The hardness of the alignment problem is basically even just one order of magnitude difference in intelligence is essentially the difference between humans and the smarter animals like horses, not the difference between human beings and corporations. And very rarely does the more intelligent entity not hurt or kill the less-intelligent entity, and power differentials this large go very badly for the less intelligent side. Thus the default outcome of misaligned AI is catastrophe or extinction.

power differentials this large go very badly for the less intelligent side

With a bit of sympathy/compassion and cosmic wealth, this doesn't seem so inevitable. The question is probability of settling on that bit of sympathy, and whether it sparks before or after some less well-considered disaster.

Best of Econtwitter and Guzey's Best of Twitter are two Twitter newsletters I enjoy, does anyone know of similar roundup newsletters?

Can anyone recommend good reading material on economic calculation problem? 

It's been a while since I read it, and it's a blog post rather than anything formal, but I recall liking https://crookedtimber.org/2012/05/30/in-soviet-union-optimization-problem-solves-you/ .

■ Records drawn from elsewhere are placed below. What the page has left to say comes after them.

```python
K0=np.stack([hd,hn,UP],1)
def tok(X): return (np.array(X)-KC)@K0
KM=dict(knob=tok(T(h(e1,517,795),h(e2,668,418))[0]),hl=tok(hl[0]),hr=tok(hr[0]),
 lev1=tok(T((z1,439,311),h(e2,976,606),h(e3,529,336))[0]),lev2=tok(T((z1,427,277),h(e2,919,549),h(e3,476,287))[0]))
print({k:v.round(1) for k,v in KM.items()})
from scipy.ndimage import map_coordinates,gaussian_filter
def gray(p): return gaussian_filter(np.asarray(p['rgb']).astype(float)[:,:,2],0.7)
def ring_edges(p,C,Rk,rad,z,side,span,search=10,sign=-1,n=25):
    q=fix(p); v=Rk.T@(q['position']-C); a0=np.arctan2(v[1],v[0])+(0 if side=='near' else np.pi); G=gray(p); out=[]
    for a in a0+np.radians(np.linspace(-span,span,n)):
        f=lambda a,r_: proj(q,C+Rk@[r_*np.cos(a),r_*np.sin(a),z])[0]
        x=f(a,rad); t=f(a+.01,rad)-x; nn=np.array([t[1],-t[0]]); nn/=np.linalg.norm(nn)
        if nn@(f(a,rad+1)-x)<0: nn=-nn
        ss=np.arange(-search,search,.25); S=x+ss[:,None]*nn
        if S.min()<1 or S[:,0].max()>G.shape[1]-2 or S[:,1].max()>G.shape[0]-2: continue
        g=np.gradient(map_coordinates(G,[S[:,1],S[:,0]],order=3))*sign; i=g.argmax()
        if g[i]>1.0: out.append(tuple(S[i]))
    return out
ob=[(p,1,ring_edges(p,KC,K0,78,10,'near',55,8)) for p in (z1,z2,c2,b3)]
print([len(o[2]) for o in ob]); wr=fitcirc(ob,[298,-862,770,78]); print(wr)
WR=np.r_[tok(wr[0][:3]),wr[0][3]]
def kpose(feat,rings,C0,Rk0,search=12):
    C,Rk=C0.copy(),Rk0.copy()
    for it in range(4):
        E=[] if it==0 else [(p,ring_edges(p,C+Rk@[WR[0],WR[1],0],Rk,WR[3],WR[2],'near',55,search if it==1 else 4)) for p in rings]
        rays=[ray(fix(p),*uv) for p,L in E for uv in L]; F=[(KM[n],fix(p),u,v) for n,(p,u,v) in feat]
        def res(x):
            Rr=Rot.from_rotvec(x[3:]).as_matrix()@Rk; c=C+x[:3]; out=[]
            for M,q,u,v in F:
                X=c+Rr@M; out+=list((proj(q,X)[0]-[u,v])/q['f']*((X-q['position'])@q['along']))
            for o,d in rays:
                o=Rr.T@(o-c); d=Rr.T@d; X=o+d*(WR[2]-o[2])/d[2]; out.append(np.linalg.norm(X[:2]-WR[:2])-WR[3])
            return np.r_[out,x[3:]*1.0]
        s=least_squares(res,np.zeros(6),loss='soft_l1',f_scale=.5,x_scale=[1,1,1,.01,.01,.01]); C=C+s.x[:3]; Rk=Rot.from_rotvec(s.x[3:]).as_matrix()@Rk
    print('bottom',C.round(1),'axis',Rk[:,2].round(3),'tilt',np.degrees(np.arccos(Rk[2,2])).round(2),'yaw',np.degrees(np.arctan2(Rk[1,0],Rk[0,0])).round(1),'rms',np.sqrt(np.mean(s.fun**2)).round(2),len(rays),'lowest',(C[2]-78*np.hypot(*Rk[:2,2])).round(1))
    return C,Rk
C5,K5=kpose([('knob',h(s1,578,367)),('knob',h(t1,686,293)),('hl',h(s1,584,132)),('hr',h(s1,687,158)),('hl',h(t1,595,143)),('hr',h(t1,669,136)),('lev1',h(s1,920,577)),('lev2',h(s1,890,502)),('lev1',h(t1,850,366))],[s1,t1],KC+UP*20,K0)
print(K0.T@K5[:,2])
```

Thanks. I had read it years ago, but didn't remember that he had many more points than O(n^3.5 log(1/h)) scale and provides useful references (other than Red Plenty).

(I initially thought it would be better not to mention the context of the question as it might bias the responses. OTOH the context could make the marginal LW poster more interested in providing answers, so I here it is:)

It came up in an argument that the difficulty of economic calculation problem could be a difficult to a hypothetical singleton, insomuch a singleton agent needs certain amount of compute relative to the economy in question. My intuition consists two related hypotheses: First, during any transition period where any agent participates in global economy where most other participants are humans ("economy" could be interpreted widely to include many human transactions), can the problem of economic calculation provide some limits how much calculation would be needed for an agent to become able to manipulate / dominate the economy? (Is it enough for an agent to be marginally more capable than any other participant, or does it get swamped by the sheer size of the economy is large enough?)

 Secondly, if an Mises/Hayek answer is correct and the economic calculation problem is solved most efficiently by a distributed calculation, it could imply that a single agent in a charge of a number of processes on "global economy" scale could be out-competed by a community of coordinating agents. [1]

However, I would like to read more to judge if my intuitions are correct. Maybe all of this is already rendered moot by results I simply do not how to find.

([1] Related but tangential: Can one provide a definition when distributed computation is no longer a singleton but more-or-less aligned community of individual agents? My hunch is, there could be a characterizations related to speed of communication between agents / processes in a singleton. Ultimately speed of light is prone to mandate some limitations.)

I think there was a post/short-story on lesswrong a few months ago about a future language model becoming an ASI because someone asked it to pretend it was an ASI agent and it correctly predicted the next tokens, or something like that. Anyone know what that post was?

[-]jp10

Is there a way to hide the curated sequences from the frontpage?

Not yet but I’ll likely be adding it soon. (I’m also going to be overhauling how curated sequences work and may do that first. I might actually end up re-disabling recommended sequences for older accounts until I’ve iterated on it more, then re-enable it, this time with a dismiss button)

Hi,

Got here through a recent "Browser" link. Looks interesting.